Actuel directeur artistique de l’Ensemble Intercontemporain, Matthias Pintscher (1971) est avant tout violoniste et compositeur. Le cycle en cinq parties Figura (1997-2000), qui convoque des cordes disponibles dans un quatuor et/ou l’accordéon, naît de l’analyse de Giacometti (1901-1966), en particulier des sculptures tardives. Créé par Teodoro Anzellotti, Figura III (2000) capte l’oreille par son amorce cristalline. On apprécie ensuite son climat languide, voire désolé, dont une fébrilité frissonnante vient parfois contrarier le caractère méditatif.
Né lui aussi en 1971, Franck Bedrossian étudie avec ses pairs (Gaussin, Stroppa, Manoury, etc.), avant d’enseigner à son tour (Berkeley). Comme créateur, c’est la recherche sur le son qui le passionne avant tout, avec transformations et modelages, ce qui en fait l’héritier de Grisey et Lachenmann, deux autres de ses professeurs. Entre les naissances de Charleston (2005) et Twist [lire notre chronique du 16 octobre 2016] s’intercale celle de Bossa Nova (2008), pièce riche de la superposition des timbres et des harmonies, de l’opposition très rapide des différents registres. L’irisation ainsi créée place l’opus fascinant à la rencontre entre acoustique et électronique.
Étudiant à Moscou, sa ville natale, Dmitri Kourliandski (1976) est impliqué dans la défense de la création russe. Le reste du monde connaît sa musique et la France plus encore depuis sa résidence à l’Ensemble 2e2m, en 2010 [lire nos chroniques du 29 mars 2012 et du 8 octobre 2010]. Ennemi du stéréotype, à l’instar de Cage, Nono et Scelsi qui l’inspirent, le musicien prouve une fois de plus, avec Shiver (2010) dont la structure se complexifie à mesure, son goût pour brouiller l’identification de l’instrument émetteur.

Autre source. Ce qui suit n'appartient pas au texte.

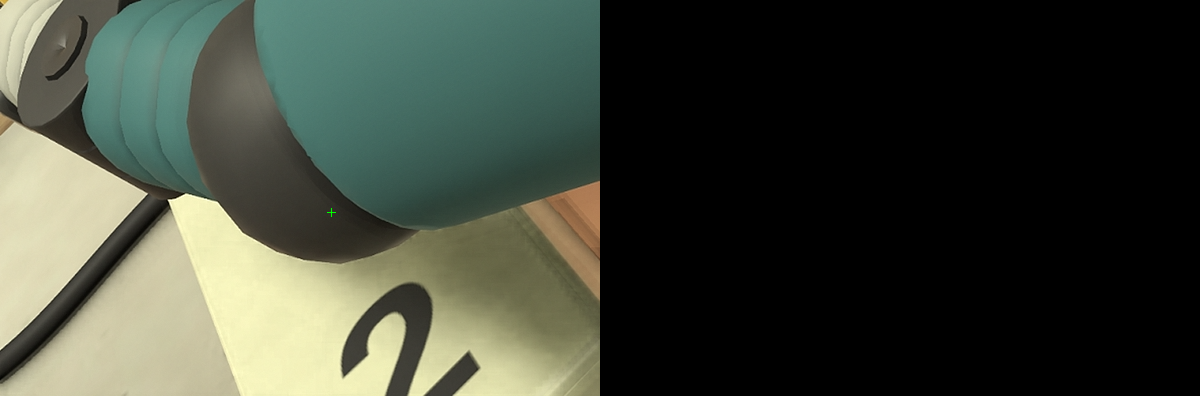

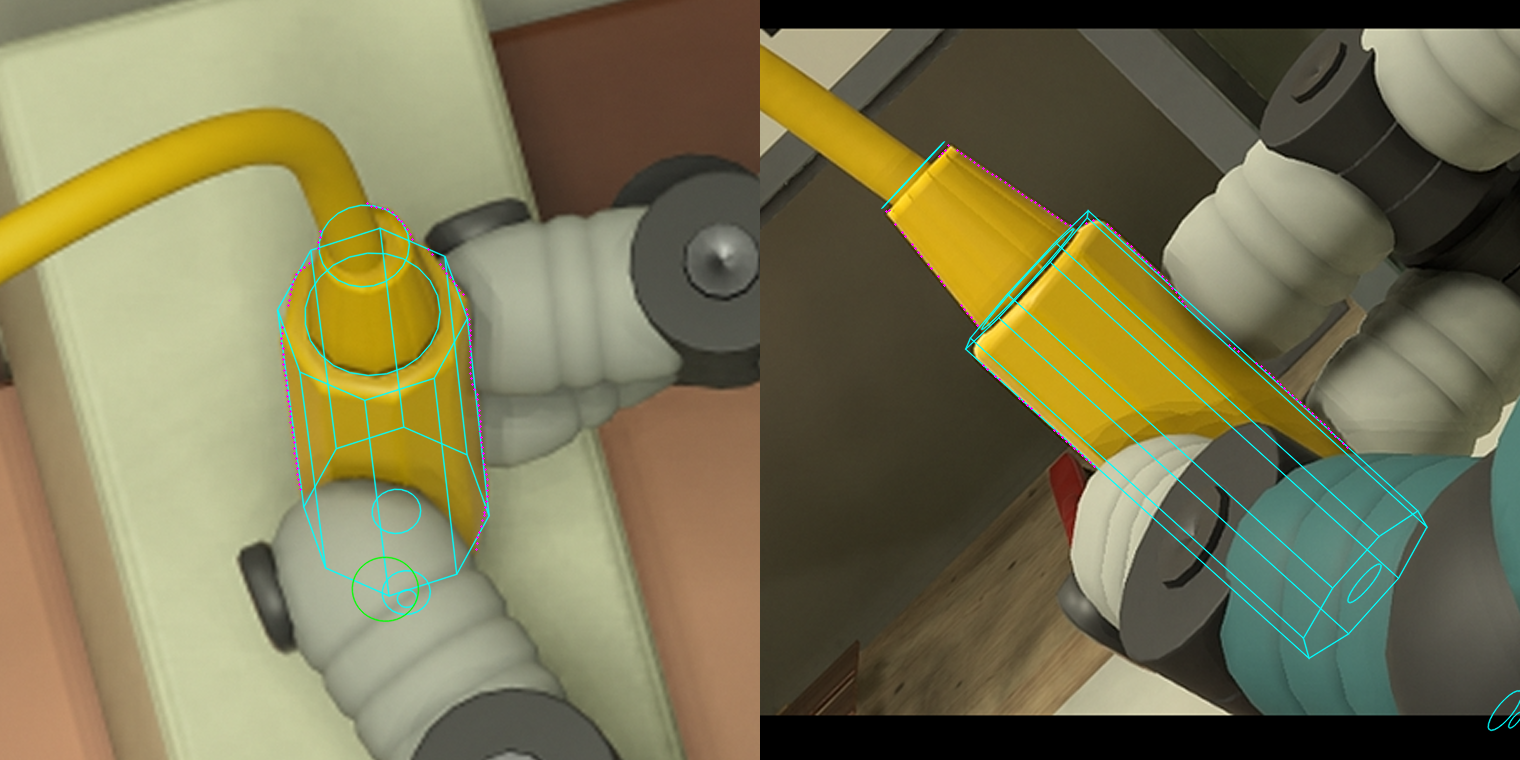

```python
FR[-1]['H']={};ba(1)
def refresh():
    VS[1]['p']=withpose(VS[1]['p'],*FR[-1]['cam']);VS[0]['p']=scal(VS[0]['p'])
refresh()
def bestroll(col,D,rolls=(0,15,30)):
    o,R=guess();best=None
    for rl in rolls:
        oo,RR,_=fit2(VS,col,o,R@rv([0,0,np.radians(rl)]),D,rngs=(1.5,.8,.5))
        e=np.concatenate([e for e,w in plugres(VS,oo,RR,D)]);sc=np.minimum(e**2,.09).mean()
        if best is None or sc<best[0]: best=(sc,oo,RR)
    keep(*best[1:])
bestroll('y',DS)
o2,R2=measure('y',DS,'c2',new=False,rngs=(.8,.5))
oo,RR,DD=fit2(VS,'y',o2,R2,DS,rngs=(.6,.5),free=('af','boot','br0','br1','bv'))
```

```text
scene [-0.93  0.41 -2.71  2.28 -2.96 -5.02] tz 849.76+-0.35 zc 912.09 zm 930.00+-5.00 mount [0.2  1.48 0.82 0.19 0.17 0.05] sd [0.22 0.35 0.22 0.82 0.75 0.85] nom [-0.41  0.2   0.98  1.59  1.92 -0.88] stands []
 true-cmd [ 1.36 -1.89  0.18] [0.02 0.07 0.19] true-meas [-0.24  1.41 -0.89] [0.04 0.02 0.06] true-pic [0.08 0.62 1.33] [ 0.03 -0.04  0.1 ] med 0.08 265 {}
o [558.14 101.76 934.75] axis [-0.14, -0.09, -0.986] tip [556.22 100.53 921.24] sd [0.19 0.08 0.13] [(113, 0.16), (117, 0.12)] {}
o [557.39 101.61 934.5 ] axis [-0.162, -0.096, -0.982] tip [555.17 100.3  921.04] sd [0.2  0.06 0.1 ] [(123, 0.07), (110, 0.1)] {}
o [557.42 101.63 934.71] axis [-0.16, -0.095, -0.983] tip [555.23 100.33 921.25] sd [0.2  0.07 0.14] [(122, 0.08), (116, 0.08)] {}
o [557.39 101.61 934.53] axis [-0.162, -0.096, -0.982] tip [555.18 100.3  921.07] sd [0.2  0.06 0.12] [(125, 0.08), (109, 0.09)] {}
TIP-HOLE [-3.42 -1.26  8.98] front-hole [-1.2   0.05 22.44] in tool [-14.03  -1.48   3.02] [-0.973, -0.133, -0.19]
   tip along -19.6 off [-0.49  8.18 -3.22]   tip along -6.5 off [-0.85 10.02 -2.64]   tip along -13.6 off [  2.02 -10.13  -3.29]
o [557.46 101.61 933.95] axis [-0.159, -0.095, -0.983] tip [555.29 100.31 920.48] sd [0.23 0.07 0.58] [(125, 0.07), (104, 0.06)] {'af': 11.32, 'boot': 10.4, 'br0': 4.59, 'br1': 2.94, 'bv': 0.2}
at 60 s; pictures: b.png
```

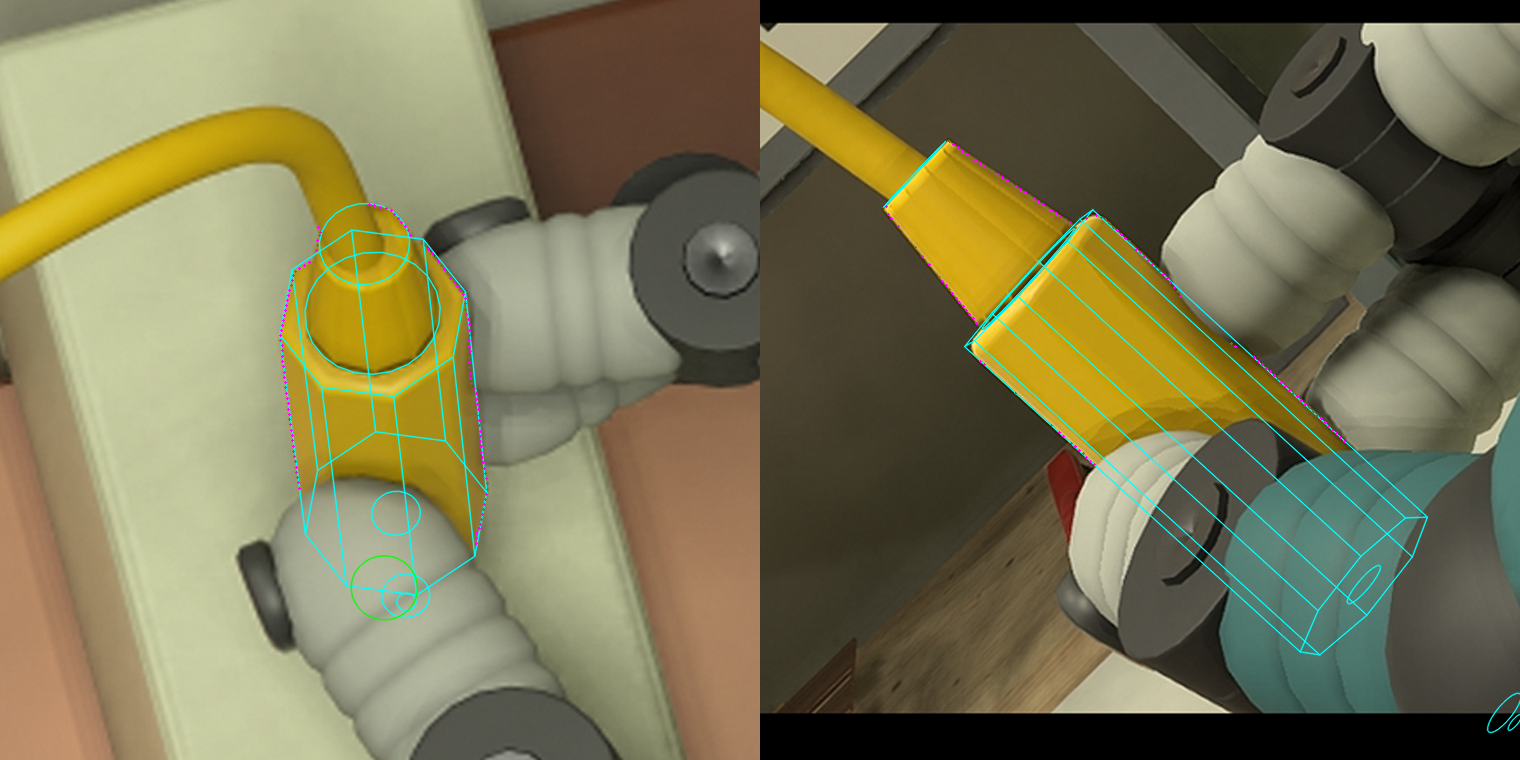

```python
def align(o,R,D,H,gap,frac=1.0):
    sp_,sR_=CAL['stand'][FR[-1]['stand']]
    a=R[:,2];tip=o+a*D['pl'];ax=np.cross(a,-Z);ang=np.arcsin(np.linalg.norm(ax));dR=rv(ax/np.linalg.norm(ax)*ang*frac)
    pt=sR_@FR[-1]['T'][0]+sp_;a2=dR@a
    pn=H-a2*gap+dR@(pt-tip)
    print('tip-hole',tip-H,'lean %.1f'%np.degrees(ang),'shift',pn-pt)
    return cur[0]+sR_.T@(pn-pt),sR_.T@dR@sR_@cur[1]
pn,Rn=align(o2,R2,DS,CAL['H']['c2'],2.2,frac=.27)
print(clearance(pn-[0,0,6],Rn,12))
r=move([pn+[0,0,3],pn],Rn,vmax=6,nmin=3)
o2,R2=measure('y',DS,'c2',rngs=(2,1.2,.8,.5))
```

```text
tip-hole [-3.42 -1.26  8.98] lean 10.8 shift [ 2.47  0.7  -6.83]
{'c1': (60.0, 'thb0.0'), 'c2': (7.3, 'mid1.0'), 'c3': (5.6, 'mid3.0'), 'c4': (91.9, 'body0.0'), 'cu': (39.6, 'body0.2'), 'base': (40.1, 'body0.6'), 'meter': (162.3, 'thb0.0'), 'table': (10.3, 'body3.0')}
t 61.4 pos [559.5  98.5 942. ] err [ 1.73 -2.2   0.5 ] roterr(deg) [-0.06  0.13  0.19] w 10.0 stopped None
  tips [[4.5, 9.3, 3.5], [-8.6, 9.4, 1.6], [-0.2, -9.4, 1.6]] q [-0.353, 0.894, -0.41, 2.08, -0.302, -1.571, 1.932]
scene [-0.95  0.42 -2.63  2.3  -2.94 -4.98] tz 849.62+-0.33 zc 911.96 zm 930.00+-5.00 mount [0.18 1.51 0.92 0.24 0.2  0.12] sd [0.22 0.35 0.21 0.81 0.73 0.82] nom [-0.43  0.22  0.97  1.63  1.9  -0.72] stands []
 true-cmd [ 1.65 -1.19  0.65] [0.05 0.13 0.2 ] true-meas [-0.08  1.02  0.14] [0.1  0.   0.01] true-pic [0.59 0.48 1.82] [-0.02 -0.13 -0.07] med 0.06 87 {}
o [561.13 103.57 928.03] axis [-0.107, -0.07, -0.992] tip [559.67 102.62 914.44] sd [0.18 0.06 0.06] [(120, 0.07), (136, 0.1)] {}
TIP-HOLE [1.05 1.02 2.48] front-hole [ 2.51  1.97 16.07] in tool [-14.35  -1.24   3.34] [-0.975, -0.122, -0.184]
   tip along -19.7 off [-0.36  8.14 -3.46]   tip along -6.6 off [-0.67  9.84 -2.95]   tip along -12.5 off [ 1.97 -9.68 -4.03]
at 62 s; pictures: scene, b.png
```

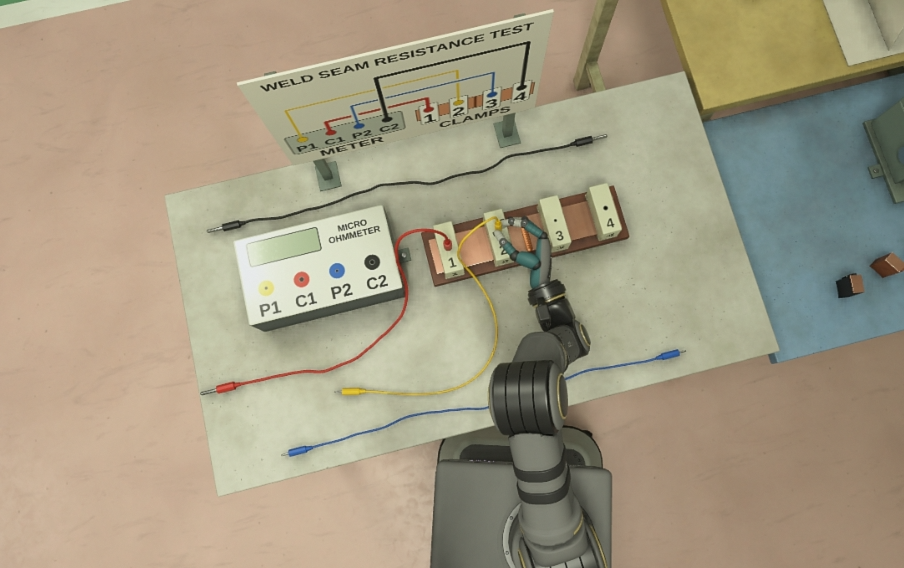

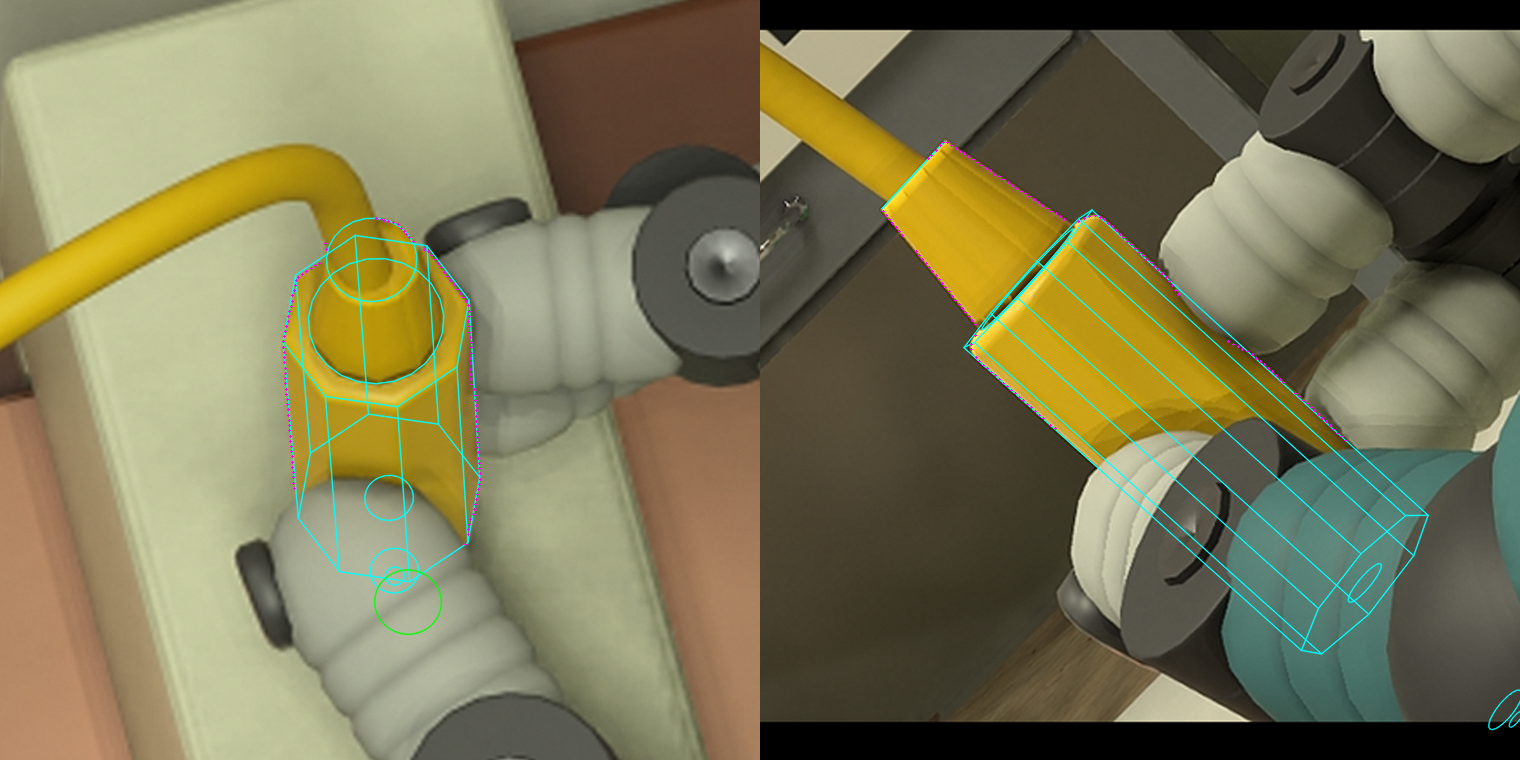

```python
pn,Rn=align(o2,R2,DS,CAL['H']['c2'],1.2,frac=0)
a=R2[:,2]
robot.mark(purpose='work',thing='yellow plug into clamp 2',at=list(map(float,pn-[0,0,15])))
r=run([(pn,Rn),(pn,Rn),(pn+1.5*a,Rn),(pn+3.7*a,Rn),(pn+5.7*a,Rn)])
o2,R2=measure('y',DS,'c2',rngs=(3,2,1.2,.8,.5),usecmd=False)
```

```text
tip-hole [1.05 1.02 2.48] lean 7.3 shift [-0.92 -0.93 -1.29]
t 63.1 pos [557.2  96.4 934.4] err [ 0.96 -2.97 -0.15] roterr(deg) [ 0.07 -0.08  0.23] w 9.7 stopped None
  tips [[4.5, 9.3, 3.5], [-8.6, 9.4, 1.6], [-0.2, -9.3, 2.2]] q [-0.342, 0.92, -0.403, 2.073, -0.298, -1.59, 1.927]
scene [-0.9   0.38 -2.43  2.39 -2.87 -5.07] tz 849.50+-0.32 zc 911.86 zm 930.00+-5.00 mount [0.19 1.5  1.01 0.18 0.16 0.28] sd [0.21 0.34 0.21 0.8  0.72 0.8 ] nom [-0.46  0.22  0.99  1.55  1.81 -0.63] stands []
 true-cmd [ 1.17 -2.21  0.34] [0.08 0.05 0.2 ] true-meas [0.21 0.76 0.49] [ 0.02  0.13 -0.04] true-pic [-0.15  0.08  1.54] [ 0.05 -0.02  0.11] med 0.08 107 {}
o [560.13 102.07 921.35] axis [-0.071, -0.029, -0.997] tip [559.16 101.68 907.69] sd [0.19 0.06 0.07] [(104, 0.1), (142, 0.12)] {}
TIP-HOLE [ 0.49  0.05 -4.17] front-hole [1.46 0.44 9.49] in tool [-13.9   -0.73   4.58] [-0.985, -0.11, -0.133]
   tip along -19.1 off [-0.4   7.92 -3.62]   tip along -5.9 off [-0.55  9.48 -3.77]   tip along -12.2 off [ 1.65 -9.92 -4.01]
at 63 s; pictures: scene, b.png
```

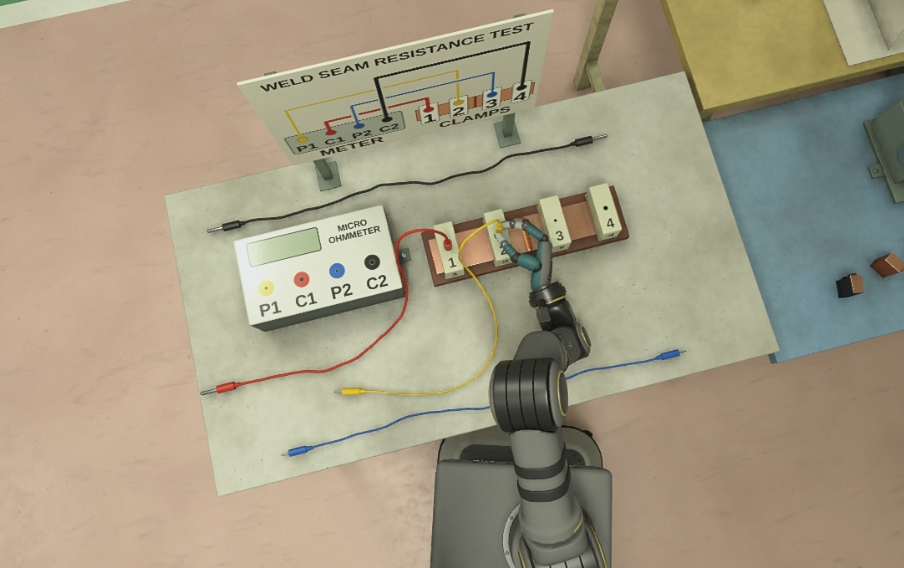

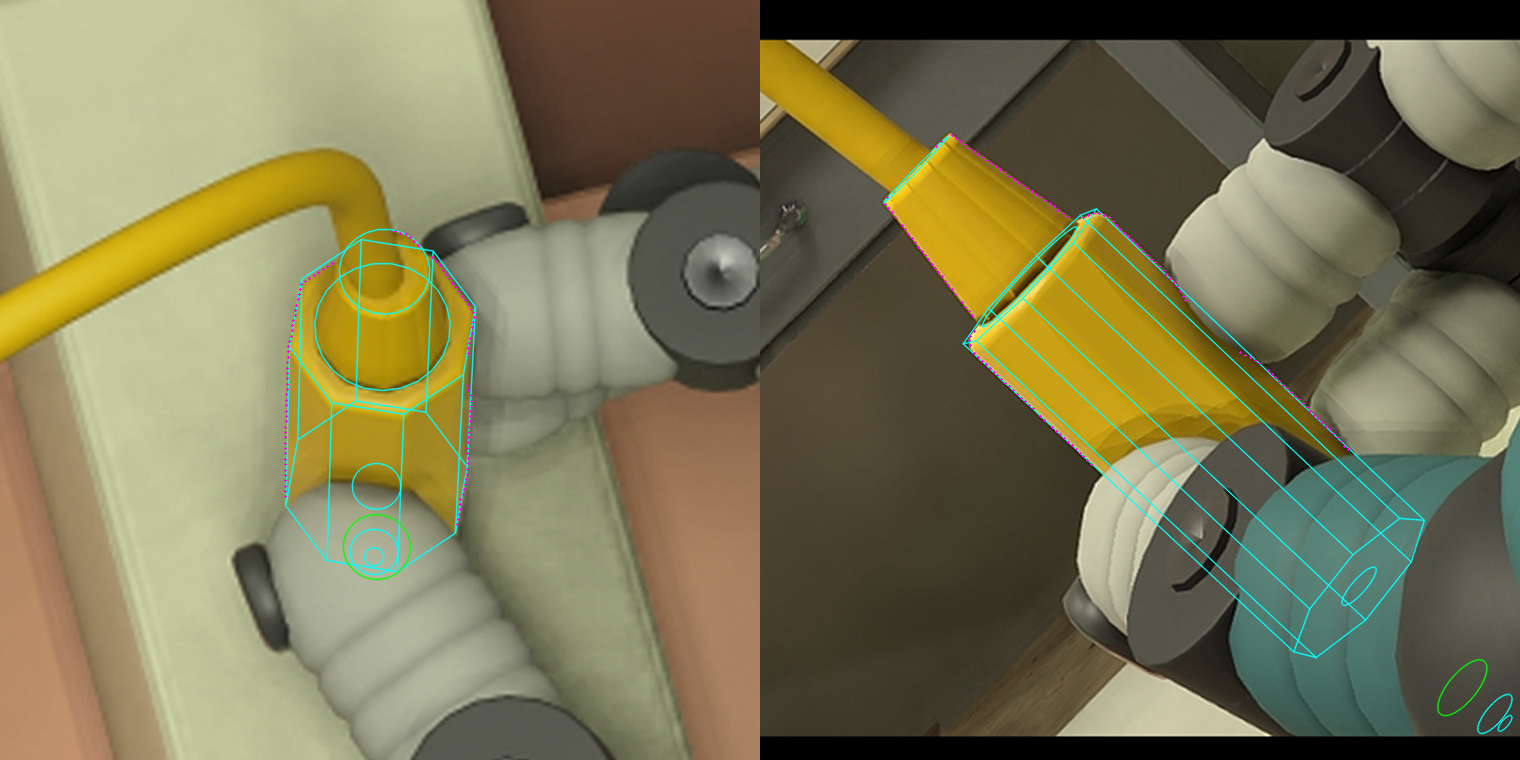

Venu à Paris se perfectionner (Pesson, Naón, Maresz, etc.), le Brésilien Januibe Tejera (1979) se démarque par un travail influencé par différents univers : écriture théâtrale, tradition orale, psycho-acoustique, etc. [lire notre chronique du 4 décembre 2015]. Avec Tremble (2013), il met à l’épreuve l’endurance de l’interprète, ici tisseuse d’un fil bourdonnant proche du câble à haute tension, « perturbé, vibré, torturé » selon l’analyse de Jean-Étienne Sotty dans la notice. Par son aspect saturé, cette pièce est la dernière à nous émouvoir.
Terminons avec l’auteur de Limbus-Limbo, le bien connu Stefano Gervasoni (1962) [lire notre chronique du 4 décembre 2012 et notre entretien]. Grâce à un « instrument fascinant et mystérieux, populaire et cultivé, simple et raffiné » déjà présent dans Tornasole (2007) [lire notre chronique du 10 juin 2007], il conçoit Album di figurine doppie (2014) pour Fanny Vicens, huit mouvements qui alternent la réécriture de pièces existantes (personnelles ou non) avec d’autres inédites et denses, noyaux de créations à venir. Leur caractère est tantôt tendre (I), taquin (II) ou grognon (VII), tantôt désorienté (III) si ce n’est tragique (V), offrant une série d’historiettes pleine de vie.